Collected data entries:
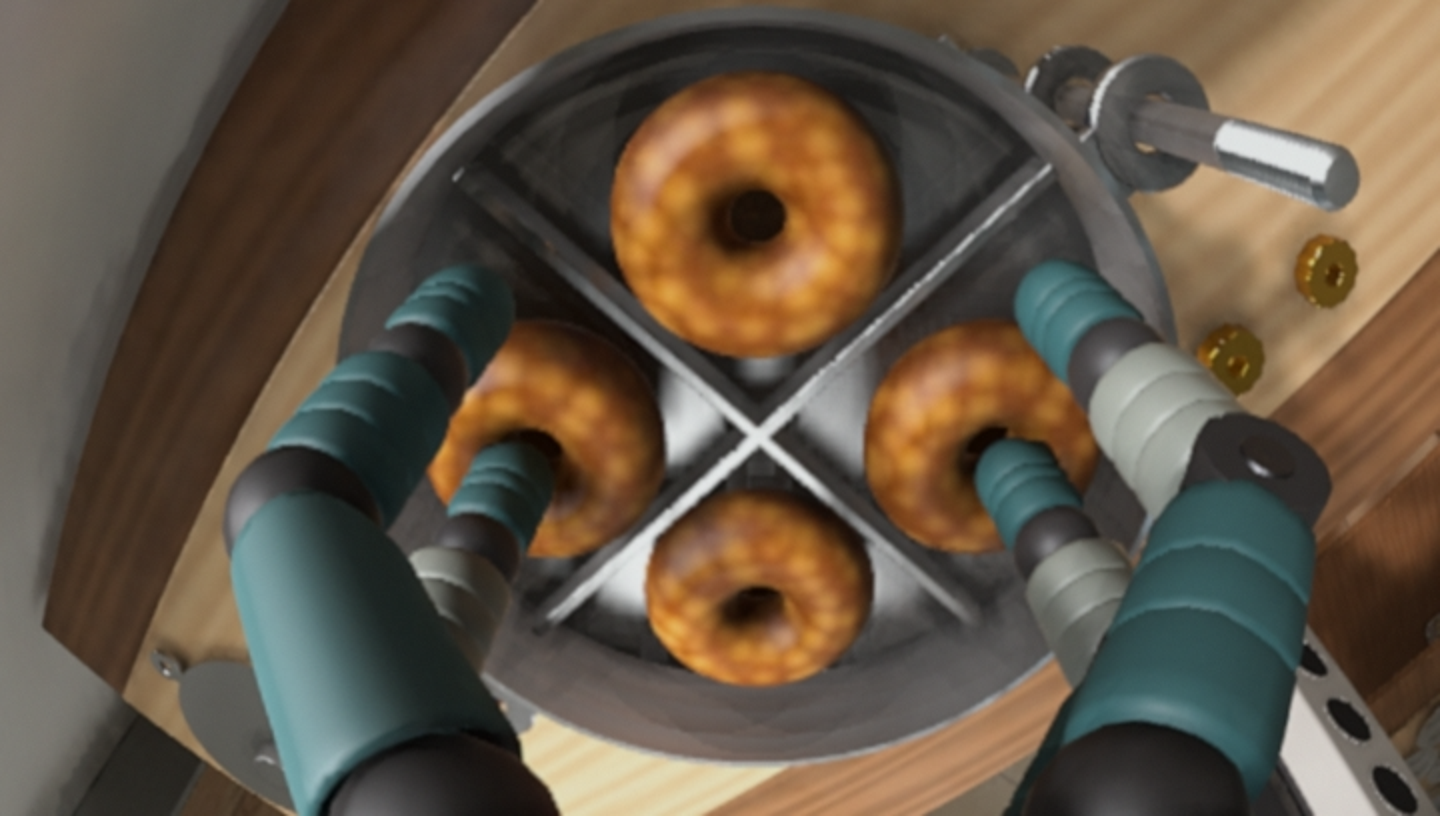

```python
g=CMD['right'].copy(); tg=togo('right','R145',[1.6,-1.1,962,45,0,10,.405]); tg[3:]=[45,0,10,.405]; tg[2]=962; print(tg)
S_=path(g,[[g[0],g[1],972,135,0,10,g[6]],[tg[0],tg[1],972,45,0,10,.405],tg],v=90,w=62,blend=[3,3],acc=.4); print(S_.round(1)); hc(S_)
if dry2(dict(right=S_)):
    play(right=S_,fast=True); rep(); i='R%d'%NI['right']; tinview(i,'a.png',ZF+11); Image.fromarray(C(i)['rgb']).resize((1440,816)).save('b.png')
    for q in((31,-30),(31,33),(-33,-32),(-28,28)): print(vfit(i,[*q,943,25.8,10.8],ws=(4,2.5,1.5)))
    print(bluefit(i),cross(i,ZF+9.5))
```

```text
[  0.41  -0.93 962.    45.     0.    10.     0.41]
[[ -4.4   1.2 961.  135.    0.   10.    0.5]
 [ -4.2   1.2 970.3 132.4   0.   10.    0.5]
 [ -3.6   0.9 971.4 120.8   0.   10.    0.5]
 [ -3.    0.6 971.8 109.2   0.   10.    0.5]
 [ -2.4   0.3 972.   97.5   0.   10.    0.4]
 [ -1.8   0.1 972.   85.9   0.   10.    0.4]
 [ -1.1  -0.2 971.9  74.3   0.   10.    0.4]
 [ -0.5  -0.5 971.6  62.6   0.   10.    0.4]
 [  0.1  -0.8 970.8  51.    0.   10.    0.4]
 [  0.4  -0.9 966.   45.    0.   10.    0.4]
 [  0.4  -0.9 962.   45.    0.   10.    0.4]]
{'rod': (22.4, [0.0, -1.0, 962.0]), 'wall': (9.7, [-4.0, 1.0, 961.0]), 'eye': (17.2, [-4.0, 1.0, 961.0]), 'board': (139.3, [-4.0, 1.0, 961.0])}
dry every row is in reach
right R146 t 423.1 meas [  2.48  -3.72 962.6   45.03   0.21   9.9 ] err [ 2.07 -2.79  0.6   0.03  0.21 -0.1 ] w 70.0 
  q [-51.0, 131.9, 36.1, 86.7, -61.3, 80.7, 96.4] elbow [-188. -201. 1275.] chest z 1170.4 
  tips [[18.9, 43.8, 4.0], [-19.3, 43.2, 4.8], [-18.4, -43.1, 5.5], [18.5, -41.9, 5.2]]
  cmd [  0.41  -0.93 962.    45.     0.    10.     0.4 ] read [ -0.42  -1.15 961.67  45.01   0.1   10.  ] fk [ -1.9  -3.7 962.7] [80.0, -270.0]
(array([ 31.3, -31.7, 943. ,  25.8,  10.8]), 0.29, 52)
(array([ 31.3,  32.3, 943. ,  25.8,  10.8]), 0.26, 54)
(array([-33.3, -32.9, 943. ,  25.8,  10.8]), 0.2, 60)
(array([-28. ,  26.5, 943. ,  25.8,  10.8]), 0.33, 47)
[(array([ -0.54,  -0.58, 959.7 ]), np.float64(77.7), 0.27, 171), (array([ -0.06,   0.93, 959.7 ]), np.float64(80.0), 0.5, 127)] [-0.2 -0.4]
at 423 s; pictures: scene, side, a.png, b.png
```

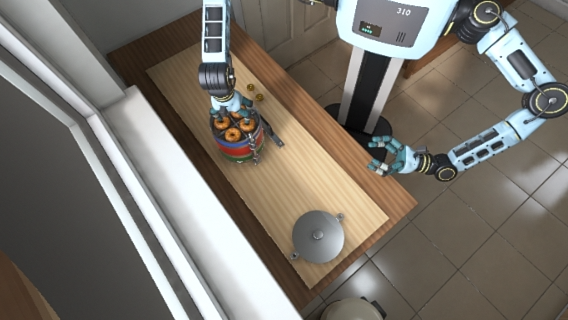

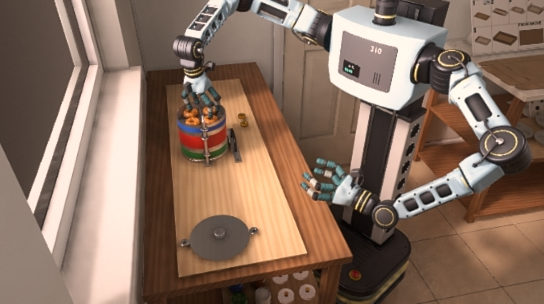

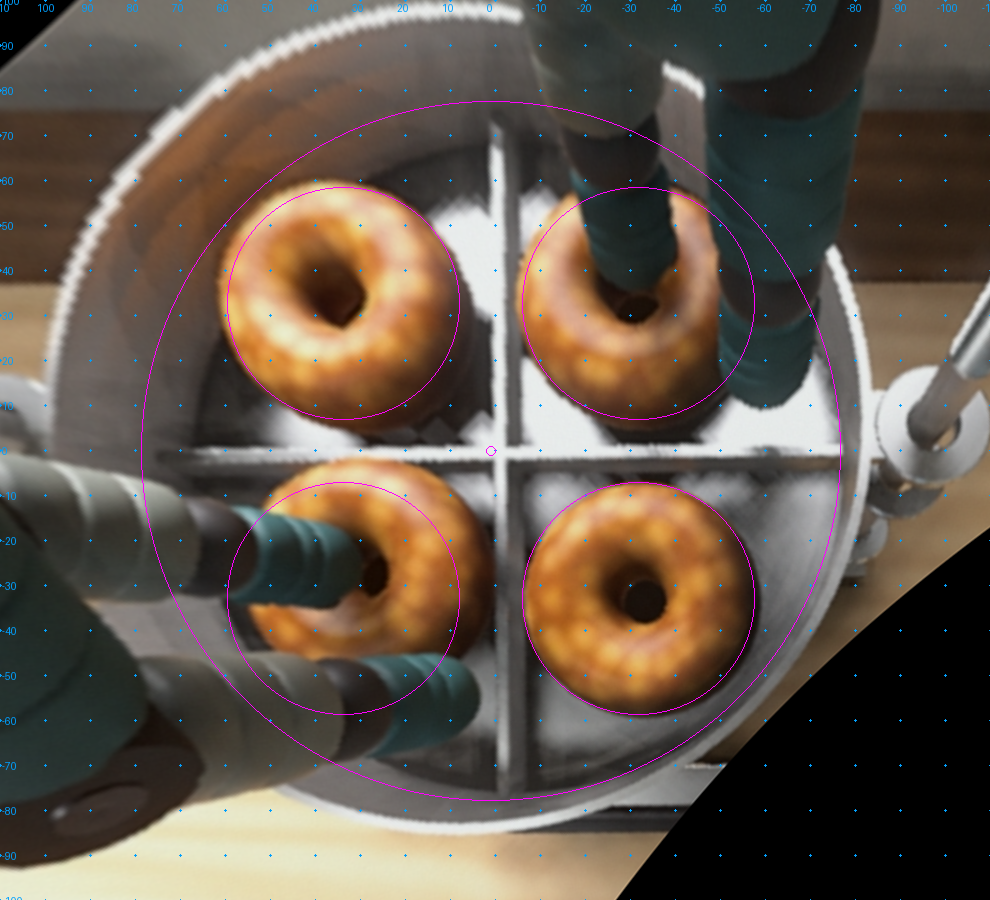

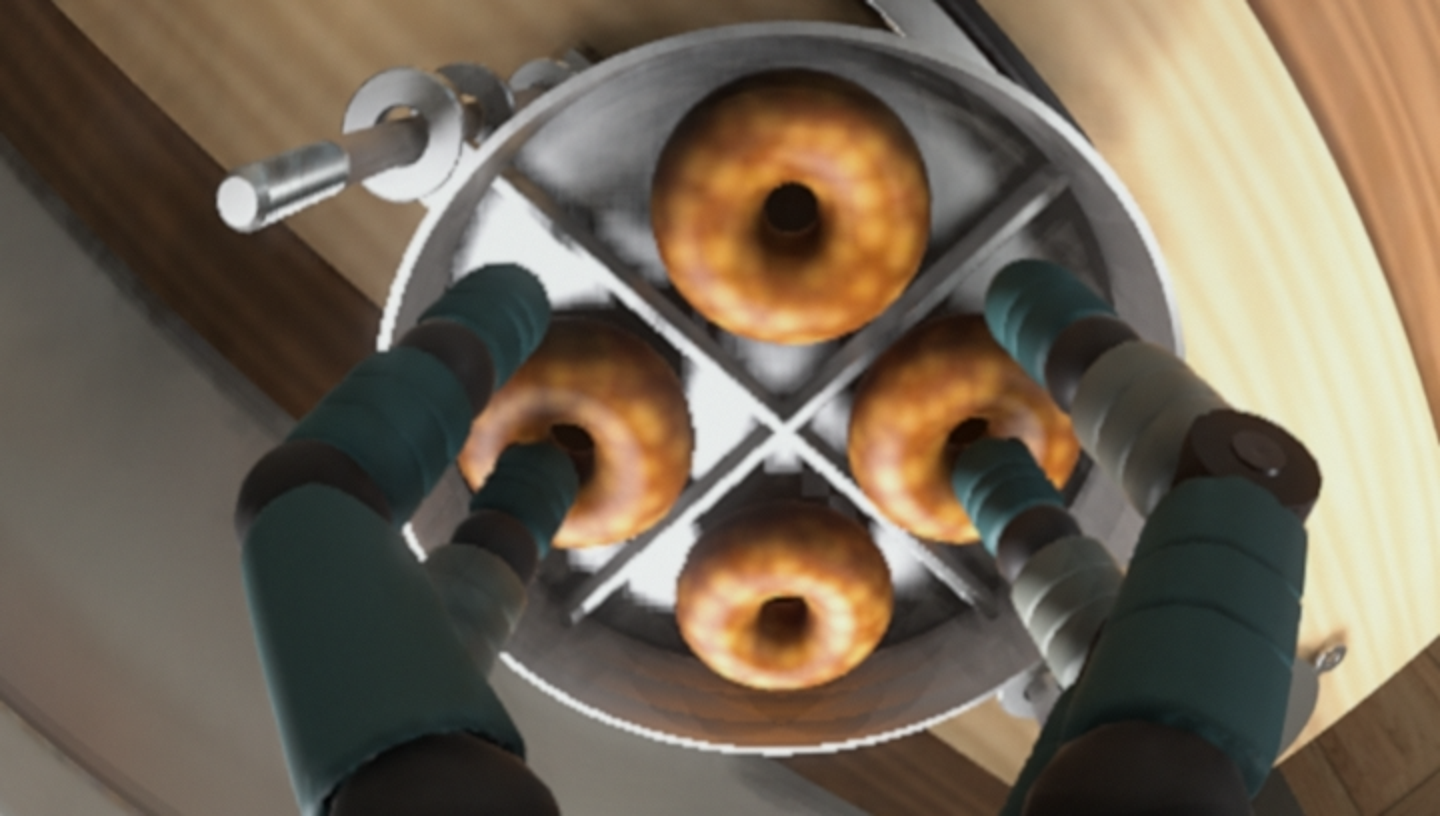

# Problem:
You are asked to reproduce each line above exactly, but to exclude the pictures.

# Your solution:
```python
g=CMD['right'].copy(); tg=togo('right','R145',[1.6,-1.1,962,45,0,10,.405]); tg[3:]=[45,0,10,.405]; tg[2]=962; print(tg)
S_=path(g,[[g[0],g[1],972,135,0,10,g[6]],[tg[0],tg[1],972,45,0,10,.405],tg],v=90,w=62,blend=[3,3],acc=.4); print(S_.round(1)); hc(S_)
if dry2(dict(right=S_)):
    play(right=S_,fast=True); rep(); i='R%d'%NI['right']; tinview(i,'a.png',ZF+11); Image.fromarray(C(i)['rgb']).resize((1440,816)).save('b.png')
    for q in((31,-30),(31,33),(-33,-32),(-28,28)): print(vfit(i,[*q,943,25.8,10.8],ws=(4,2.5,1.5)))
    print(bluefit(i),cross(i,ZF+9.5))
```

```text
[  0.41  -0.93 962.    45.     0.    10.     0.41]
[[ -4.4   1.2 961.  135.    0.   10.    0.5]
 [ -4.2   1.2 970.3 132.4   0.   10.    0.5]
 [ -3.6   0.9 971.4 120.8   0.   10.    0.5]
 [ -3.    0.6 971.8 109.2   0.   10.    0.5]
 [ -2.4   0.3 972.   97.5   0.   10.    0.4]
 [ -1.8   0.1 972.   85.9   0.   10.    0.4]
 [ -1.1  -0.2 971.9  74.3   0.   10.    0.4]
 [ -0.5  -0.5 971.6  62.6   0.   10.    0.4]
 [  0.1  -0.8 970.8  51.    0.   10.    0.4]
 [  0.4  -0.9 966.   45.    0.   10.    0.4]
 [  0.4  -0.9 962.   45.    0.   10.    0.4]]
{'rod': (22.4, [0.0, -1.0, 962.0]), 'wall': (9.7, [-4.0, 1.0, 961.0]), 'eye': (17.2, [-4.0, 1.0, 961.0]), 'board': (139.3, [-4.0, 1.0, 961.0])}
dry every row is in reach
right R146 t 423.1 meas [  2.48  -3.72 962.6   45.03   0.21   9.9 ] err [ 2.07 -2.79  0.6   0.03  0.21 -0.1 ] w 70.0 
  q [-51.0, 131.9, 36.1, 86.7, -61.3, 80.7, 96.4] elbow [-188. -201. 1275.] chest z 1170.4 
  tips [[18.9, 43.8, 4.0], [-19.3, 43.2, 4.8], [-18.4, -43.1, 5.5], [18.5, -41.9, 5.2]]
  cmd [  0.41  -0.93 962.    45.     0.    10.     0.4 ] read [ -0.42  -1.15 961.67  45.01   0.1   10.  ] fk [ -1.9  -3.7 962.7] [80.0, -270.0]
(array([ 31.3, -31.7, 943. ,  25.8,  10.8]), 0.29, 52)
(array([ 31.3,  32.3, 943. ,  25.8,  10.8]), 0.26, 54)
(array([-33.3, -32.9, 943. ,  25.8,  10.8]), 0.2, 60)
(array([-28. ,  26.5, 943. ,  25.8,  10.8]), 0.33, 47)
[(array([ -0.54,  -0.58, 959.7 ]), np.float64(77.7), 0.27, 171), (array([ -0.06,   0.93, 959.7 ]), np.float64(80.0), 0.5, 127)] [-0.2 -0.4]
at 423 s; pictures: scene, side, a.png, b.png
```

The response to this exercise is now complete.